From Muddy Brook Cottage Studio 1/7/2024

May your day be sunny and bright, even if the sun itself is not in your sky!
In my research there are what I call “Bingo Moments!” These are where I run across information that fits what I want to use in my writing project. Find someone who voices your opinion can feel very rare. In this instance the term is trance. To be specific a creative trance. I thought how accurate! At last! When I am creating that is exactly what it becomes. And it was this sense that has made me curious about how the mind works during the creative process. It has been months now I have researched neurobiology and the creative process, and consciousness in the hope to understand the way the mind processes and sends out its messages so that an individual can heal mentally, physically, emotionally and spiritually, as this is what art therapy and other forms of therapy do. Shibui is an art form, so it fits those criteria of healing, but how? Does it help repair something in the brain? We know the body can heal itself, and the brain/mind is in charge of many abilities!
I am glad to learn that there are those scientist and counselors asking questions and developing theories about consciousness and the creative process. This trance state is not exclusive to artist. It has had bad wrap as a verbiage. It is defined and coupled with the idea that it is something mediums, psychics do, or it is applied to daydreaming as if that is a bad thing to do! However, it is not a bad thing to do. As someone who writes and creates art it is a useful state of being. It is where ideas gel. If observed, the state is one where the rest of the world is shut out, so I can focus. The word trance works nicely! Now to learn more about it.
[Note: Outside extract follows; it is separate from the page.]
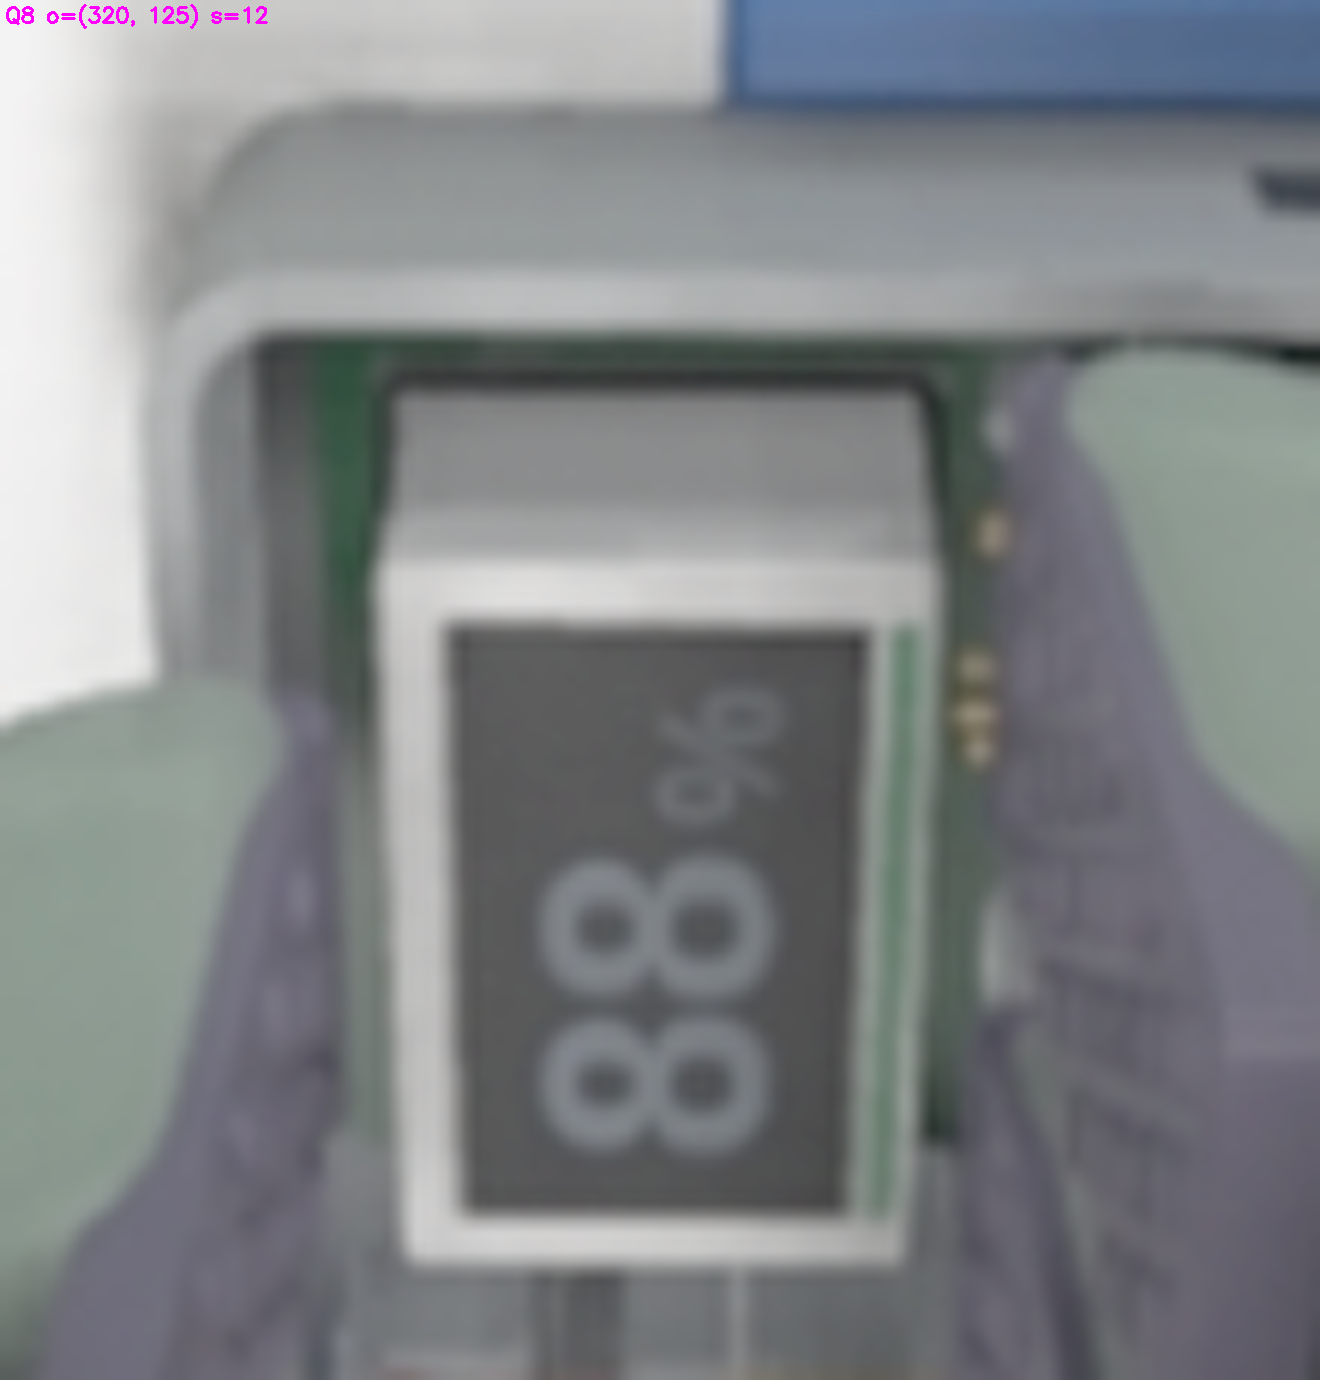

The title of the book, this “Yahoo!” moment, is The Creative Trance, Altered States of Consciousness and the Creative Process by Tobi Zausner
My goal is to discuss the creative process in an intelligent way in regard to the creation of Shibui Found Image Art. Discussions about the creative process help define what we do and explain it better as we finesse this process. It allows us to have good dialog with others. Understanding what our personal process is important because our purpose, our intent as facilitators where we speak for others, evoke thoughts in others as they recreate what they see in our works. Where they bring to it their own experiences and beliefs: it is the words and actions which resolve into understanding the singular and the collective creative consciousness.